The August issue of Scientific American presented a cute mathematical problem which is very difficult unless you write a program to solve it. It does not look trivially easy with a computer, although I am sure that there are those at this forum who could solve it by writing a VB program.

If I tried to do it with pencil & paper or using a non-programmable calculator, I am sure that I would either lose interest or make a mistake before getting the correct answer.

I will describe the problem in this post, and provide the general method for solving the problem in my next post. I have not written a program to solve it, but have solved trivial variations by hand.

The idea is that you can bet on the flip of a coin at even money, and you have $100.00 available for betting. You can bet all that you have, nothing, or any amount in between on any given coin toss.

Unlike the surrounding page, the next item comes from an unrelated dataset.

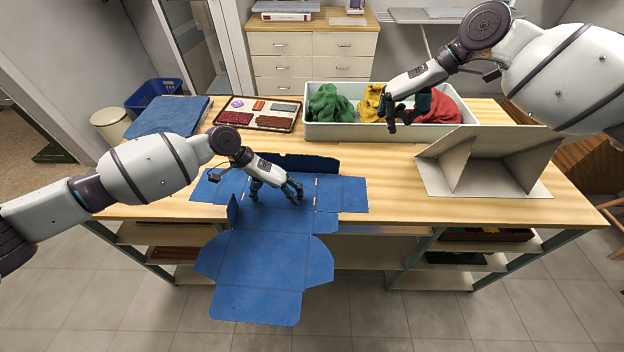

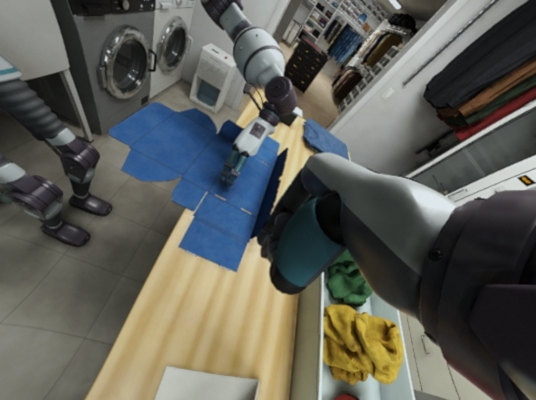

There is a predictor who is in fallible at predicting the next coin flip. After telling him how much you want to bet, he makes the bet for you. He will deliberately lose exactly once, so you can rely on winning all but one bet.

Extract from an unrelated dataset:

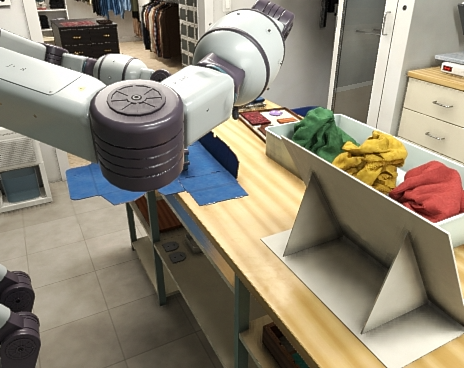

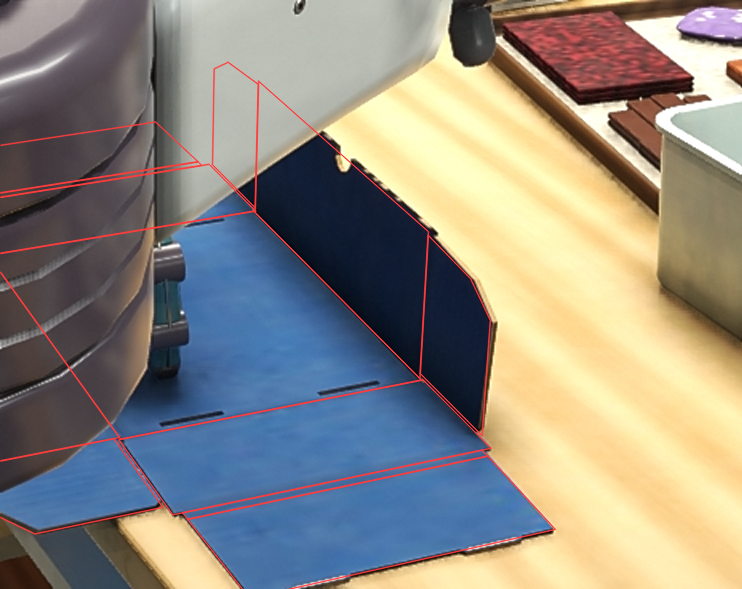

He will try to minimize your winnings. Until you lose one bet you dare not risk everything.

First some warmup problems to make sure you understand the game. The solutions to these trivial variations are below. Do not look if you want to try it on your own.
  • Decide how to bet if the game consists of only one bet on one coin flip.
  • Decide how to bet if the game consists of two bets on two coin flips.
  • Decide how to bet if the game consists of three bets on three coin flips.
The above are easy, with solutions at the end of this post if you want to look now without trying it first.

The real problem is to decide on how to bet if the game consists of ten bets on ten coin flips. Do not try to solve this without a computer. It is too tedious.

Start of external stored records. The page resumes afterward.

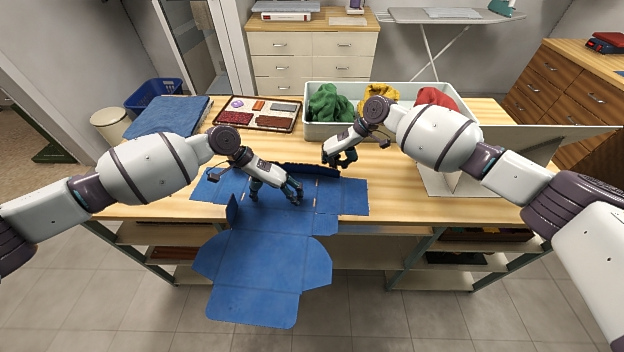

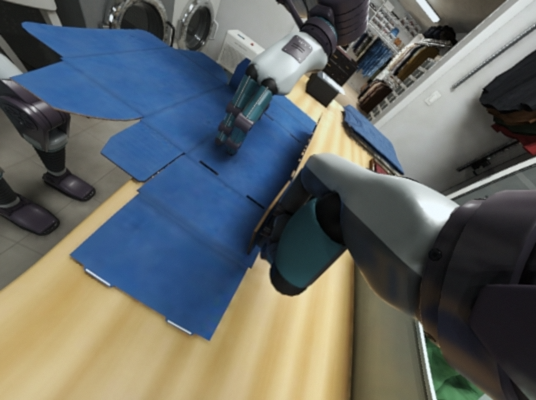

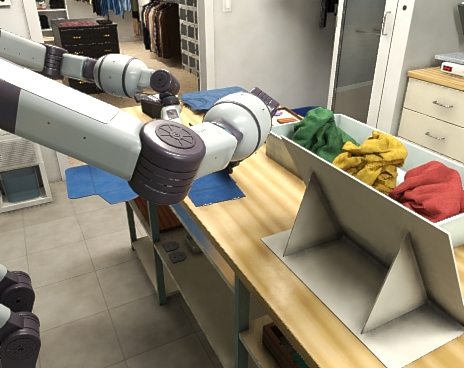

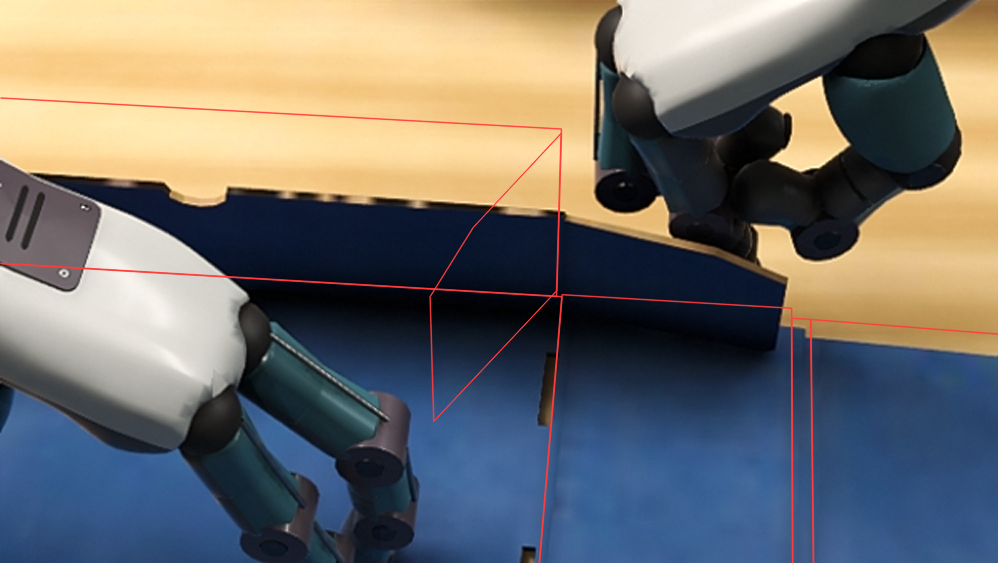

The following are solutions for the 3 easy games above.
  • If only allowed to make one bet, you must bet nothing. The Ba****rd predictor is out to hurt you and will lose the one and only bet.
  • If allowed two bets, bet $33.33 (as close as possible to 1/3) on the first flip. If you win, you know that the ba****rd will lose the next bet, so bet nothing on the second coin toss. If you lose the first bet, bet the remaining 2/3 of your money. In either case, you will gain 1/3 of your original bankroll.
  • If allowed three bets, bet $50.00 or half your money on the first toss. If you lose, bet all on the next two tosses, doubling your original bankroll. If you win the first toss, you now have $150.00 and should bet $50.00 (or 1/3 of your current bankroll) on the second toss. If you win, you have doubled your money and should bet nothing on the third toss (you would lose that final bet). If you lose the second toss, you are guaranteed to win the third, so bet your remaining $100.00, again doubling your original bankroll.
Now are you prepared to deal with ten bets, with nine wins and one loss guaranteed?